Noch verbietet es sich für unsere gegenwärtige Krise Sinn und Bedeutung zu formulieren, wir sind ja noch mittendrin. Und natürlich wäre es theologischer Unsinn darin eine Strafe Gottes zu behaupten. Aber dass mit ihr unsere Lebensweise und unser Wirtschaftssystem in Frage gestellt wird, zeichnet sich ab. Und dass selbst das beste Gesundheitssystem niemanden unsterblich machen würde, müssen wir ebenfalls begreifen.

Was bleibt also von unserer schönen, für einen zweiten Feiertag so typischen Bibelgeschichte, die ja wie immer zu „zweiten Gedanken“ einladen soll?

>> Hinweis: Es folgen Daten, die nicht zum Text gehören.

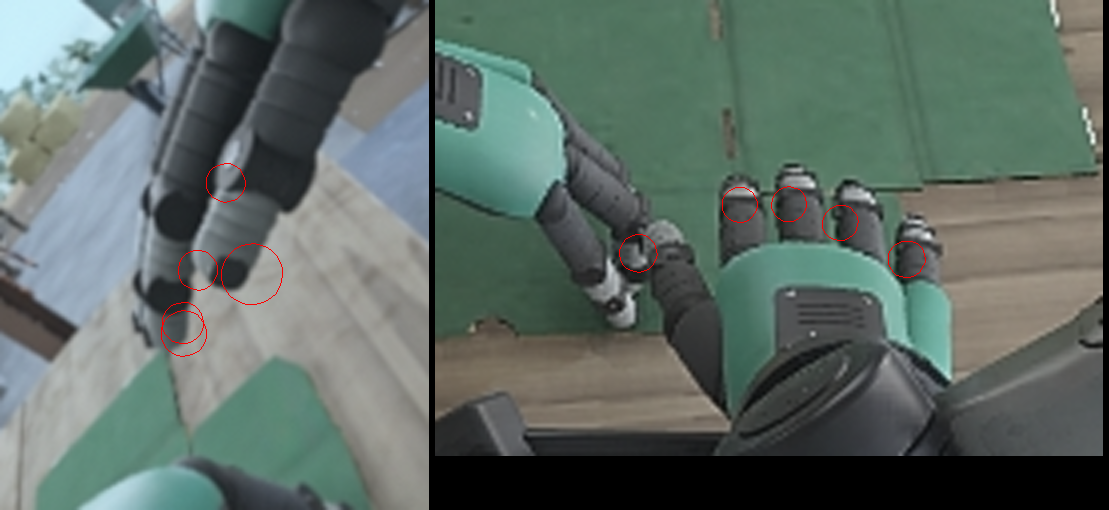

1. Es darf gelacht werden, auch in der Bibel findet sich Humor. Das Osterlachen soll das gesündeste sein (das gleiche gilt für den Kirchenschlaf).

2. Wir sind nicht allein mit unseren Zweifeln. Wenn schon die heiligen Apostel Bedenken hatten und äußerten, dürfen wir komischen Heiligen das auch. Auferstehung ist jedenfalls nicht erklärbar und verrechenbar nach unseren Maßstäben und soll das auch nicht sein: Wenn ich Auferstehung erklären könnte, hätte ich mich schon geirrt. Sie liegt quer zum Denken. Ich muss es glauben – oder eben nicht (weil wir nichts glauben müssen). Sie will und kann nicht verstanden werden (und das kann dann durchaus ein Problem sein, wenn die Evangelisten und Apostel, der große Paulus zumal, zu viel erklären wollen).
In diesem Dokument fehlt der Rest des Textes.